Mit diesen Worten beendete am 16.10.1846 der Chefchirurg des Bostoner Massachusetts General Hospital, Professor John Collins Warren
(1778-1856), die erste öffentliche, unter Schwefelätherbetäubung durchgeführte Operation. Dieser Tag gilt in der medizinischen Fachwelt als Geburtsstunde des Narkosezeitalters.
"Süßes Vitriol" benannte im 13. Jahrhundert ein spanischer Gelehrter die klare Flüssigkeit, die er aus Schwefelsäure hergestellt hatte.
Zwei Jahrhunderte später beobachtete Paracelsus (1493 - 1541) die schlafinduzierende Wirkung dieser Substanz bei Tieren.
Der deutsche Chemiker Frobenius nannte die Flüssigkeit aufgrund ihrer physikalischen Eigenschaften "Äther".
1818 dokumentierte der englische Naturforscher Michael Faraday (1791-1867) nach eigenen Beobachtungen die narkotische Eigenschaft des Äthers. Jedoch erging es dem ehemaligen Schüler von Humphrey Davy (1778-1829), der schon 1800 die schmerzausschaltende Wirkung des Stickoxydul beobachtet und beschrieben hatte, wie seinem Meister. Die Hinweise auf die betäubenden Eigenschaften von Äther und Lachgas wurden von der medizinischen Fachwelt mißachtet. Beide Substanzen blieben Mittel zum Zweck als Rauschmittel für "illustere" Partys.

Als im Januar 1842 der Chirurg Crawford William Long (1815 - 1878) eine solche Party besuchte, beobachtete er, wie sich Teilnehmer der Gesellschaft verletzten - dies jedoch ohne Anzeichen von Schmerz.
Selbstversuche von Long bestätigten seine Beobachtungen. Am 30. März 1842 entfernte er bei einem Patienten im Ätherrausch einen Nackentumor - schmerzfrei.
Dr. Long beging leider einen großen Fehler: Der Fachwelt verschwieg er seine Erfolge über inzwischen mehrere erfolgreiche Äthernarkosen. So mußte er später auf Ruhm, als Pionier der Ätheranästhesie zu gelten, verzichten.
In Boston praktizierte der hervorragende Zahnprothetiker William Thomas Green Morton (1819 - 1868).
Am 11. Dezember 1844 hatte er als Kollege von Horace Wells (1815 - 1848) der fehlgeschlagenen Demonstration der Lachgasbetäubung am Massachusetts General Hospital beigewohnt. Seither war er auf der Suche nach einem besser geeigneten Betäubungsmittel zur Zahnextraktion. Die Suche nach der Lösung dieses Problems führte ihn zu seinem ehemaligen Lehrer Professor Charles Jackson (1805 - 1880), der ihm - gegründet auf die Hinweise von Faraday - Schwefeläther empfahl.
Morton probierte die Wirkung des Äthers zunächst an Tieren erfolgreich aus und extrahierte am 30. September 1846 bei einem Patienten schmerzfrei einen vereiterten Zahn.
Ermutigt und begeistert von seinem Erfolg und der damit verbundenen Aussicht auf bessere finanzielle Zeiten, bewarb er sich bei Professor Warren zur Demonstration seines Betäubungsverfahrens. Warren hatte derzeit Wells die Möglichkeit eingeräumt, die betäubenden Eigenschaften des Stickoxydul zu demonstrieren, was jedoch - wie schon bemerkt - in einem Desaster endete.

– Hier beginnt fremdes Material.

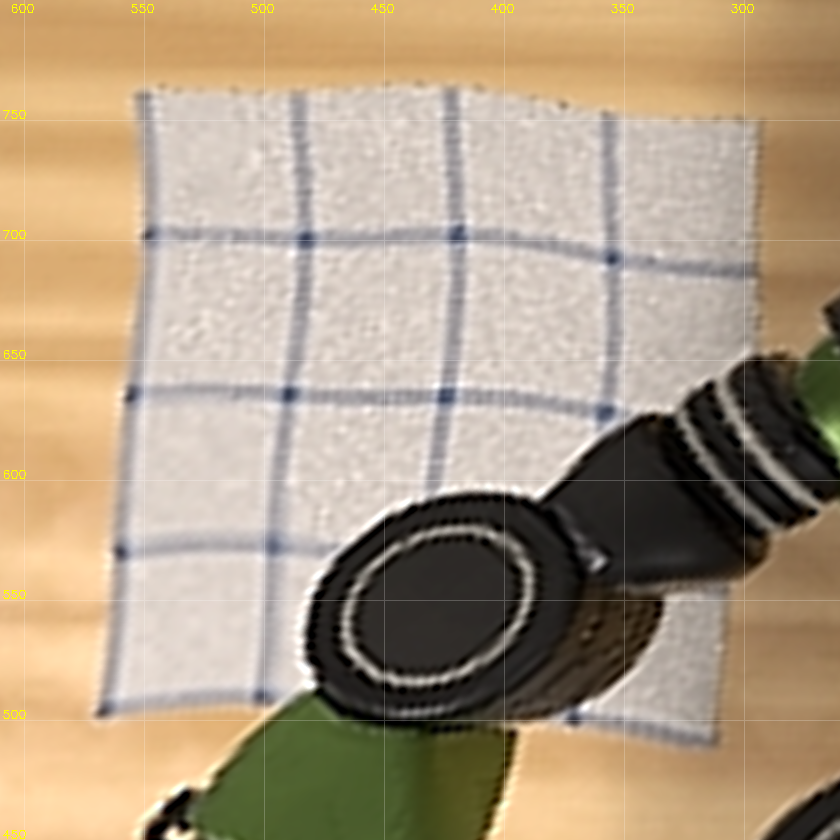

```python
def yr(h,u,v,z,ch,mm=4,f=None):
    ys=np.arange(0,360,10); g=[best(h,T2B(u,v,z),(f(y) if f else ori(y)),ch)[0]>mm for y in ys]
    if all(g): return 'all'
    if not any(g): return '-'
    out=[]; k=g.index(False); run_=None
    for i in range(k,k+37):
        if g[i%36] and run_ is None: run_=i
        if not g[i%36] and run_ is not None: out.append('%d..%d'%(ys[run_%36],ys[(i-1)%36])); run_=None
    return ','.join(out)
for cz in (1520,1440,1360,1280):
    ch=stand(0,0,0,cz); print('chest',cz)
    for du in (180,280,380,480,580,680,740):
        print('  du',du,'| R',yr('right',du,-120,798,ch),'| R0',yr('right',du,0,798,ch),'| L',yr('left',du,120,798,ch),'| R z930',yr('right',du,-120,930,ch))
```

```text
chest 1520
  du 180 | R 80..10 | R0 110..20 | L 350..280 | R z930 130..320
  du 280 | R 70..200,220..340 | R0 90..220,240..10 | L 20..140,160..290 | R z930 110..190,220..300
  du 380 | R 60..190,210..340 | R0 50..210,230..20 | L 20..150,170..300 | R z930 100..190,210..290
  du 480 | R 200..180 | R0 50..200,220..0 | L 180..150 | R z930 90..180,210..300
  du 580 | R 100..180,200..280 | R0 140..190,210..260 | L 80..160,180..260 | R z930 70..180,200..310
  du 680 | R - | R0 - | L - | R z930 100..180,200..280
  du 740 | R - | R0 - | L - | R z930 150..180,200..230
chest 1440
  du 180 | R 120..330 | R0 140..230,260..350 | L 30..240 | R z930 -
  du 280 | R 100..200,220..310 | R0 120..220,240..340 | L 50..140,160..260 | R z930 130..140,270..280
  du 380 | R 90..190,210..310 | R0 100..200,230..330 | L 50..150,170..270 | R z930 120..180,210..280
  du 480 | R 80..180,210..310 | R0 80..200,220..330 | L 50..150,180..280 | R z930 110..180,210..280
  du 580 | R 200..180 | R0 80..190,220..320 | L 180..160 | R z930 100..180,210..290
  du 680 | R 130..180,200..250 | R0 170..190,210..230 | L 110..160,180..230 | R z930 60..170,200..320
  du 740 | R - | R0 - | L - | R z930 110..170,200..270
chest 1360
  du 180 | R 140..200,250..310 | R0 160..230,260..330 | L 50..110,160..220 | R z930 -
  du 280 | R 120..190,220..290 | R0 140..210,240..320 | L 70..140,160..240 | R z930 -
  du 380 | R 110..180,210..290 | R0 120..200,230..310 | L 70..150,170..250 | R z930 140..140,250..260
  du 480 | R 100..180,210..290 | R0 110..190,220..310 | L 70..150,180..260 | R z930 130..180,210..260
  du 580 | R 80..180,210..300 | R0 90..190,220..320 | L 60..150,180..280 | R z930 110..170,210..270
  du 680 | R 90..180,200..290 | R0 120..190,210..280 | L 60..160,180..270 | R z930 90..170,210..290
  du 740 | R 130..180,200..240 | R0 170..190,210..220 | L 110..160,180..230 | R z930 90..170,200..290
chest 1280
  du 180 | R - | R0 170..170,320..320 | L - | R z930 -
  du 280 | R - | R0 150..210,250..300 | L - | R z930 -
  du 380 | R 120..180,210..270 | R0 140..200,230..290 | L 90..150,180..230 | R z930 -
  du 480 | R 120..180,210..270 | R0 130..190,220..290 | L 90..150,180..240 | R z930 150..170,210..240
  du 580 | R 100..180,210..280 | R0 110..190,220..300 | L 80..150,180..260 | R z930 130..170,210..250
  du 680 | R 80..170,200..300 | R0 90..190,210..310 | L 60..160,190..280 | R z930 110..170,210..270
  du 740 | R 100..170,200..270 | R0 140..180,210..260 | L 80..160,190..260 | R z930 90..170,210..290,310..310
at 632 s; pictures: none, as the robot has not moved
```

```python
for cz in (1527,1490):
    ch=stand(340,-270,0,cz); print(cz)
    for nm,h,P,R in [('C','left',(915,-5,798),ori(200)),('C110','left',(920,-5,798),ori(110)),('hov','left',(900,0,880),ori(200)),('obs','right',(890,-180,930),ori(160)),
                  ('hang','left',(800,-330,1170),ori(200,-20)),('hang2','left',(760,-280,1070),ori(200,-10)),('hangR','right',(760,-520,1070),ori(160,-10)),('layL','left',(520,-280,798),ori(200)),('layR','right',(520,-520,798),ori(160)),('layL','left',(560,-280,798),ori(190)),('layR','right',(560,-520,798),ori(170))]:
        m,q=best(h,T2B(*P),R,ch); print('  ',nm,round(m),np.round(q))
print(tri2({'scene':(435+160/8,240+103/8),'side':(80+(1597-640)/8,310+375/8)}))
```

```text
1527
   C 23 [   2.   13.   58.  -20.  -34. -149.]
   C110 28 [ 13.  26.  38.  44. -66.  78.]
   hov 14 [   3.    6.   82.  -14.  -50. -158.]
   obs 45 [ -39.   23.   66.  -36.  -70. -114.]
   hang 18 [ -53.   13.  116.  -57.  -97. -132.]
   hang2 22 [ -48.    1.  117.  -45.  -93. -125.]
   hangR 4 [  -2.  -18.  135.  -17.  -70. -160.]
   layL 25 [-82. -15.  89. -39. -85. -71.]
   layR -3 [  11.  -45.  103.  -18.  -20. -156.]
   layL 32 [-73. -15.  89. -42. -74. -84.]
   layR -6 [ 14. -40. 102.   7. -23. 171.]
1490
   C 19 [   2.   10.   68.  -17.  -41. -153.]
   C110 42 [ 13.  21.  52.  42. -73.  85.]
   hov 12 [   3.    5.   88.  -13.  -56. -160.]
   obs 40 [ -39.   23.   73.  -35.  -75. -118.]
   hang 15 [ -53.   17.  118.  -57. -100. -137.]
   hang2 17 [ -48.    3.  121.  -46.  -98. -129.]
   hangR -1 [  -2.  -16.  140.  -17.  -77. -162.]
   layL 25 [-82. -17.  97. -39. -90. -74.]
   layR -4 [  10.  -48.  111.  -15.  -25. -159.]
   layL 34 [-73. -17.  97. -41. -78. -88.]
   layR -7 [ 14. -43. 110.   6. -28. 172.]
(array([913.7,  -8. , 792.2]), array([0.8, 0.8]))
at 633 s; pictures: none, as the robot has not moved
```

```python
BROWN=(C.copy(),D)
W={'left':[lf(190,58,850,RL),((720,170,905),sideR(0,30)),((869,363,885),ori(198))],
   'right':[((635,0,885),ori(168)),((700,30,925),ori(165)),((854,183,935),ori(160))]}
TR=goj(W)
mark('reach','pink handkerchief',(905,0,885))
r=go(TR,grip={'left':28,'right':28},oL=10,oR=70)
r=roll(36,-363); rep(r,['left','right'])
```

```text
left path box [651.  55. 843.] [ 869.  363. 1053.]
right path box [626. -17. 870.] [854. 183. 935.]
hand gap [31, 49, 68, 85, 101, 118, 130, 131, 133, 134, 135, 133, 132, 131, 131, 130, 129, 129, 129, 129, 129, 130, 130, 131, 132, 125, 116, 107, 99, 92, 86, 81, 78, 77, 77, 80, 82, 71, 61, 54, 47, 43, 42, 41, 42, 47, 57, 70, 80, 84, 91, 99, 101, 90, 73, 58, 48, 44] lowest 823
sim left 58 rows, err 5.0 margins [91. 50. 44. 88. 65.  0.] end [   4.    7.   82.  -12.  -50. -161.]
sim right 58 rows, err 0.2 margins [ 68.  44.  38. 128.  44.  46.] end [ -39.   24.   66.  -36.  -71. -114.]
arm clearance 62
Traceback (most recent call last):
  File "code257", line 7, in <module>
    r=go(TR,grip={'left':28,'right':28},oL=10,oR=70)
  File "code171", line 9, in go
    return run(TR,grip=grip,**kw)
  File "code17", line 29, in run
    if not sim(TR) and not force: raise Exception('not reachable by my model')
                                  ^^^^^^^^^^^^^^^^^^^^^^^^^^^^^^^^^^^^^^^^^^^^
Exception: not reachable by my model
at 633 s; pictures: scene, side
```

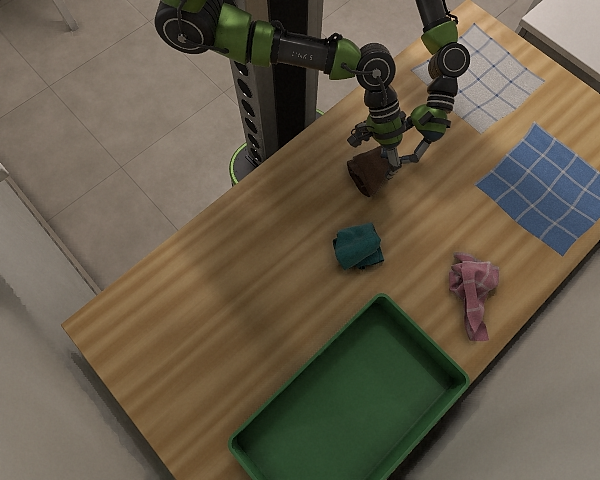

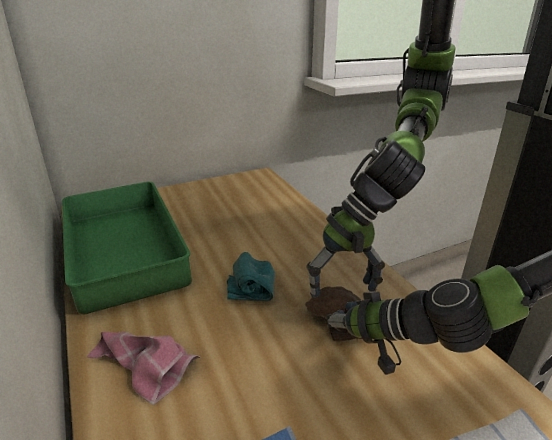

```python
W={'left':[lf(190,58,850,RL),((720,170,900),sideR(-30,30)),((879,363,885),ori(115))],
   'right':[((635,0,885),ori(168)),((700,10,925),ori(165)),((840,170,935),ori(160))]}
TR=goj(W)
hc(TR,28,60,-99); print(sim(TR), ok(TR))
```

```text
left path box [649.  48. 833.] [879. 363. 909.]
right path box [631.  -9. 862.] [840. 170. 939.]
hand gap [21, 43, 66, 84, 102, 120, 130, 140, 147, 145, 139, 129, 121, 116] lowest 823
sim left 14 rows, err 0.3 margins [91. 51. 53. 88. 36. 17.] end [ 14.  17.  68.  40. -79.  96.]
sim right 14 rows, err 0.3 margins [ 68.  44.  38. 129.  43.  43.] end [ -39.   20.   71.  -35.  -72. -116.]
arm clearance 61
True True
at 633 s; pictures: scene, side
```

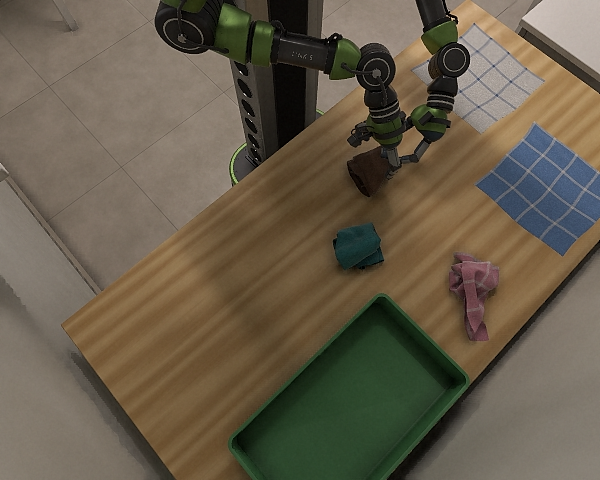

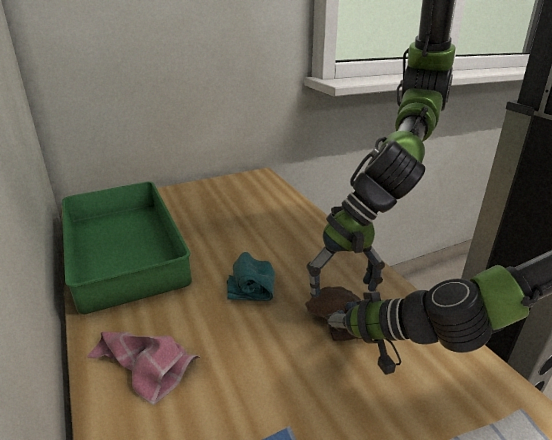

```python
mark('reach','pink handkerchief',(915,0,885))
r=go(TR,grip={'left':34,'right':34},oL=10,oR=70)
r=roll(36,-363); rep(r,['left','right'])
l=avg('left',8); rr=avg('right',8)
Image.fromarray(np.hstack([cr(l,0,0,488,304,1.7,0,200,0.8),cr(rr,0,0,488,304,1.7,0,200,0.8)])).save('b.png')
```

  Morton bereitete sich gründlich vor. Sein "Narkoseapparat" bestand aus einem Glaskolben mit zwei rohrähnlichen Ansätzen. Über einen dieser Ansätze wurde der im Inneren der Kugel liegende Schwamm mit Äther getränkt. Am anderen Ansatz befand sich ein Inhalationsschlauch mit einem einfachen Ventil zur Regulation der Ein- und Ausatmung.

Massachusetts General Hospital, 16. Oktober 1846, 10.00 Uhr:
Gerade noch rechtzeitig erscheint Morton zum festgesetzten Termin im Operationstheater. Ein neues Atemventil für den Apparat war kurz zuvor fertig geworden. Die Operationsglocken hatten bereits den Beginn der Operation angekündigt.
Das sie ein neues medizinisches Zeitalter einläuteten, hat zu diesem Zeitpunkt niemand gewußt.
Die Stimmung war angespannt, der Ausgang der Ätherdemonstration ungewiß. Man erinnerte sich noch zu gut an Wells. Morton beruhigte den vor Angst zitternden 20jährigen Patienten und ließ ihn den Dunst aus dem Apparat atmen. Der Patient sank in Schlaf. Das Messer durchtrennte die Haut über dem zu entfernenden Nackentumor. Der Patient jedoch schlief ohne deutliche Schmerzensregung weiter. Das war neu in der Medizin ! Der Schmerz hat sich dem Ätherdunst beugen müssen.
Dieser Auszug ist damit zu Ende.